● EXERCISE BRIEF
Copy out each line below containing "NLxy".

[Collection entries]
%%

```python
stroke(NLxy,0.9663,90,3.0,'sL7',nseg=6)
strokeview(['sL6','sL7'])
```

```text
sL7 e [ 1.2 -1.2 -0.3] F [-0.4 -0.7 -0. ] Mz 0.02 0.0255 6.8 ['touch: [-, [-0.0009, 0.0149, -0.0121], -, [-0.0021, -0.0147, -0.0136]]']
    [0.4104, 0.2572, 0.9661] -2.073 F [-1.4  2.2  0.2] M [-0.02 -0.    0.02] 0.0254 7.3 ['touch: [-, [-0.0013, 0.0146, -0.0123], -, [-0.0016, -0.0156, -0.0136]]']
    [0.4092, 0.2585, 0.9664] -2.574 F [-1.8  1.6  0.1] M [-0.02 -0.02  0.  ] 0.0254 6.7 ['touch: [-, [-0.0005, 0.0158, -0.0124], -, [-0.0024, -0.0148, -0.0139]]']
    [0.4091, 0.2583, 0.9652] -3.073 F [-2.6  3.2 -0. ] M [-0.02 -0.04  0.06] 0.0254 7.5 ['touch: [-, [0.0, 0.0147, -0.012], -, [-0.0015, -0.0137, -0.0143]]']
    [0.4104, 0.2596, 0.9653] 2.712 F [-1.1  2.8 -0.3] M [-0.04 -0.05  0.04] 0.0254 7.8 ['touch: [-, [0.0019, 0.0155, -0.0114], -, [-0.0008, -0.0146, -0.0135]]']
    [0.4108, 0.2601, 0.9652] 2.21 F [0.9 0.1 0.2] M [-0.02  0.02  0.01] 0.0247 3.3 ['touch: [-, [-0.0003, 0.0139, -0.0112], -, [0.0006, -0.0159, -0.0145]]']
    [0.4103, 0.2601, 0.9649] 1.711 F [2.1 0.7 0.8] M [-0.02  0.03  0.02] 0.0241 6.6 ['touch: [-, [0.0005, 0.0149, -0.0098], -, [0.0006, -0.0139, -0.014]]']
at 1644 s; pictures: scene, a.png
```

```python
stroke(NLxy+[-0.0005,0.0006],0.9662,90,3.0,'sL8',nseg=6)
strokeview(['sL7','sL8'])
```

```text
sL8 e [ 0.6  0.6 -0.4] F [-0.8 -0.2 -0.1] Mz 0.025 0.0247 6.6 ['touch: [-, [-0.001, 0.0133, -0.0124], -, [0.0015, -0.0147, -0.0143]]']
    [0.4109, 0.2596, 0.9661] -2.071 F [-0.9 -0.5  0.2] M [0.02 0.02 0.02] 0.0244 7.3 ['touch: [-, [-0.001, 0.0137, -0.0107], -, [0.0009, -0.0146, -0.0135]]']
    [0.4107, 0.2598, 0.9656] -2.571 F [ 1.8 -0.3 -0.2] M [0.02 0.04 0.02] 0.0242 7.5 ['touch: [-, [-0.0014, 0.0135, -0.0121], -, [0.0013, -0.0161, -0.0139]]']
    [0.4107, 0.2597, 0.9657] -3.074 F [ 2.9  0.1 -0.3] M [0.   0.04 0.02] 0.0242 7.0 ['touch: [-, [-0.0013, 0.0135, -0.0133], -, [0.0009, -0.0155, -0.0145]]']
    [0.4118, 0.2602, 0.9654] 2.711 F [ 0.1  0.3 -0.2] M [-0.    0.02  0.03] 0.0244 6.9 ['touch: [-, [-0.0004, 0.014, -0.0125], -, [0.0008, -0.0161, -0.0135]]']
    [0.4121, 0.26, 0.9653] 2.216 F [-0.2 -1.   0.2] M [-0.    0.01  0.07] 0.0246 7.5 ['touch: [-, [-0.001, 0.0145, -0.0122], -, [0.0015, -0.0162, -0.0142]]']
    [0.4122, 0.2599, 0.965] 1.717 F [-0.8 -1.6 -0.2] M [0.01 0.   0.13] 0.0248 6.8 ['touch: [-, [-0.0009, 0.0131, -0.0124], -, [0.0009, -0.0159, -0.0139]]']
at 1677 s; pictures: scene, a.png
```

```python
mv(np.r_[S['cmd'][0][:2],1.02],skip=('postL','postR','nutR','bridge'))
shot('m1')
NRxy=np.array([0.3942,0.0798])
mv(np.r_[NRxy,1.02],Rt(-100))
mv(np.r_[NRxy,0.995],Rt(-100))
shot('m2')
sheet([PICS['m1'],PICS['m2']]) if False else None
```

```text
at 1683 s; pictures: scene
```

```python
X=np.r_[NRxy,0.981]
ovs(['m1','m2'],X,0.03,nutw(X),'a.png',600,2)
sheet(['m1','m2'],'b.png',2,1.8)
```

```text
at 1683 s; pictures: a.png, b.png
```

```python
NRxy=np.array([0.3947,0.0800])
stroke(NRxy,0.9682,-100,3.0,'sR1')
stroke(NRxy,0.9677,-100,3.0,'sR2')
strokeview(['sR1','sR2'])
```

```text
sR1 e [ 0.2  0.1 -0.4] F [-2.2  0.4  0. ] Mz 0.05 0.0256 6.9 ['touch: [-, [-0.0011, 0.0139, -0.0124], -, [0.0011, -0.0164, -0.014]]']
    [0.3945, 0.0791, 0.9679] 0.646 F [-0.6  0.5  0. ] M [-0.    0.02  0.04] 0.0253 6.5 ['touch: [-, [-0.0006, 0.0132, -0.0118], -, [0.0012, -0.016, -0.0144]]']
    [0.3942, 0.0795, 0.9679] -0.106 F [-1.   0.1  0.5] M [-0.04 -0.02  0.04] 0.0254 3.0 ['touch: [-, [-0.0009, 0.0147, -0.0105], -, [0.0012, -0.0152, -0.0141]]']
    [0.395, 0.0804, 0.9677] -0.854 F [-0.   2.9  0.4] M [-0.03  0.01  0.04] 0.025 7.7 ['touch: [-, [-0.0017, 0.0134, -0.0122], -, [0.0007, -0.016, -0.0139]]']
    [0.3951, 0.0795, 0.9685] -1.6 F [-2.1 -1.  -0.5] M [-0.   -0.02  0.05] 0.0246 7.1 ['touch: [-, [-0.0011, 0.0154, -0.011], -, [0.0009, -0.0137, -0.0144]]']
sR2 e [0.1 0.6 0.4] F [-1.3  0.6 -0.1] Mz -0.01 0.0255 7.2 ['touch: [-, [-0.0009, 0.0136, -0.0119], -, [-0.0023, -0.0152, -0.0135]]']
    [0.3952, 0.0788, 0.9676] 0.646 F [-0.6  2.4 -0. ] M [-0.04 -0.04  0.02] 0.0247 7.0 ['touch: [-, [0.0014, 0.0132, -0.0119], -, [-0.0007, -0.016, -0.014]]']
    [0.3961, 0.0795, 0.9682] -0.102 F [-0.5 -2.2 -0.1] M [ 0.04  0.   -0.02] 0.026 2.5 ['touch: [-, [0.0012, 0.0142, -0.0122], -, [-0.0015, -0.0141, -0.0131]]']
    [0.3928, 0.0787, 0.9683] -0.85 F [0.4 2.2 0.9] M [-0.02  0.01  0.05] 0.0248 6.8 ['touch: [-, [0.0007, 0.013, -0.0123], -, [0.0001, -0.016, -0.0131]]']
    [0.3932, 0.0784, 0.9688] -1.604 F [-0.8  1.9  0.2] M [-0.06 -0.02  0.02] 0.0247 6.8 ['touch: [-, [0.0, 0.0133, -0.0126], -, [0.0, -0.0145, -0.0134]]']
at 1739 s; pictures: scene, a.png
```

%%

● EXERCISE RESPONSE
stroke(NLxy,0.9663,90,3.0,'sL7',nseg=6)
stroke(NLxy+[-0.0005,0.0006],0.9662,90,3.0,'sL8',nseg=6)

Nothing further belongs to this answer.